DID YOU GROW UP WITH ME, TOO?

by June Foray, with Mark Evanier & Earl Kress

BearManor Media

978-0-06-116170-4

162pp/$19.95/July 2009

Did You Grow Up With Me, Too?
Cover by Scott McKowan

Reviewed by Steven H Silver


There is also a good chance that you don't know the name "June Foray," but you've probably heard her voice hundreds of times in your life. Chances are that you've never, or only rarely, heard her speak in her normal voice.  However, if you grew up in the sixties watching The Bullwinkle Show, or the seventies with the animated Horton Hears a Who, or the eighties with Adventures of the Gummi Bears, you can answer in the affirmative the title of Foray's autobiography, Did You Grow Up With Me, Too?

This all-too-slim volume recounts Foray's work in Hollywood, voicing everything from witches (always witches), to grandmothers, to little boys, to flying squirrels, to...pretty much whatever was called for in the world of animation.  However, while animation is what Foray is best known for, she also describes the few times she appeared in front of the camera and her work looping for actresses whose lines needed to be re-recorded by other people.

Written with the help of Mark Evanier and Earl Kress, Did You Grow Up With Me, Too? is a chatty, almost stream of thought look back at Foray's days in the business.  Almost stream of thought, because despite the frequent asides, Foray has clearly planned to speak about different aspects of her career in discrete sections. To this end, when she talks about Chuck Jones, she groups almost all of her work with Warner Brothers into that chapter.  Stan Freberg and Jay Ward similarly receive chapters devoted to the work she has done with them.
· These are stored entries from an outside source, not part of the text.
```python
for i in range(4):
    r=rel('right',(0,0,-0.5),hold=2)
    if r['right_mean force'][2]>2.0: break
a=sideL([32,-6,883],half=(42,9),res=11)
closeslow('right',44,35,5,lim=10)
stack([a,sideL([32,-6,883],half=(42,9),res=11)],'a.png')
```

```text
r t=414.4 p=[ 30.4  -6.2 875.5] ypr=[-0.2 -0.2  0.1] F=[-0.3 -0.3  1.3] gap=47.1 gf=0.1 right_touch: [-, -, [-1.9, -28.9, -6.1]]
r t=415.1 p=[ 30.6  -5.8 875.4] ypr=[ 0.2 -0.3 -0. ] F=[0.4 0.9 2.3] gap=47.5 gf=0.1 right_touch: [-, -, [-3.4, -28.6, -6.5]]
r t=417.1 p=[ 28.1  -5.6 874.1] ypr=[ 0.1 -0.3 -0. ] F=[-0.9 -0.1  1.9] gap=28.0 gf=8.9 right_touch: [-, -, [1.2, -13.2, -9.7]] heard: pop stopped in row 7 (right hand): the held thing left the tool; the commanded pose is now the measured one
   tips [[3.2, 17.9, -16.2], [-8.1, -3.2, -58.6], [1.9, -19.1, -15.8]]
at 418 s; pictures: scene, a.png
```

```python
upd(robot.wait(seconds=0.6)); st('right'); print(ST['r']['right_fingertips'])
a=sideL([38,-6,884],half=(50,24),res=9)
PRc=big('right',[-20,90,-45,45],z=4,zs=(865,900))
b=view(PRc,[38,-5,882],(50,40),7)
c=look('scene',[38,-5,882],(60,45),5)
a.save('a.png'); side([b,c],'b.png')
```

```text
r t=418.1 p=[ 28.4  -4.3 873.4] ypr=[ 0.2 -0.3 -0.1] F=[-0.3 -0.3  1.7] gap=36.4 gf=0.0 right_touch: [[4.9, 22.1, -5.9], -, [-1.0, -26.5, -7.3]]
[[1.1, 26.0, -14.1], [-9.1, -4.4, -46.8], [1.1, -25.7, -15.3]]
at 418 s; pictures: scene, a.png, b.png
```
And Foray does talk about the people she knows, although always in a professional manner.  Did You Grow Up With Me, Too? is not a Hollywood tell-all book, but rather a fond reminiscence of friends, lost as still around, and the way they built up today's animation industry.  Foray's fondness for Daws Butler, Freberg, Ward, Bill Scott, and others comes through with everything she says, but it does so in a way that is almost anonymous.  She discusses their generosity, their professionalism, and so forth, but she tells very little about them as individuals.  Their relationship and friendship with Foray is not examined, nor does Foray share many anecdotes, which, is fine. They are part of Foray's personal life, although it does contribute to the feeling that the volume is a little thin.

It isn't just that Foray doesn't tell stories out of class about her co-workers.  She also doesn't reveal a lot about herself once she gets past her childhood and into her professional life.  Foray depicts herself as humble, but aware of her competencies.  She is awed by many of the people she works with, acknowledging their genius in the field and noting how thrilled she was to work with them all.  Even while praising the generosity of her friends, Foray shows her own generosity of spirit, whether it was her efforts to get a Lifetime Achievement Academy Award for Chuck Jones, her work in establishing the Annie Awards, or her long years of service on the Board of Governors of the Academy of Motion Picture Arts and Sciences.

Even if it is light on specifics, Did You Grow Up With Me, Too? is a fun, entertaining book.  Perhaps its biggest weakness has nothing to do with what Foray elected to include, but rather what the medium itself couldn't include.  Fortunately, the proliferation of DVDs means that when Foray discusses her vocal appearance in "Broomstick Bunny" or Mulan, it is relatively easy to put the book down for a few moments to insert the appropriate DVD and watch, and more importantly, listen to this talented and versatile actress.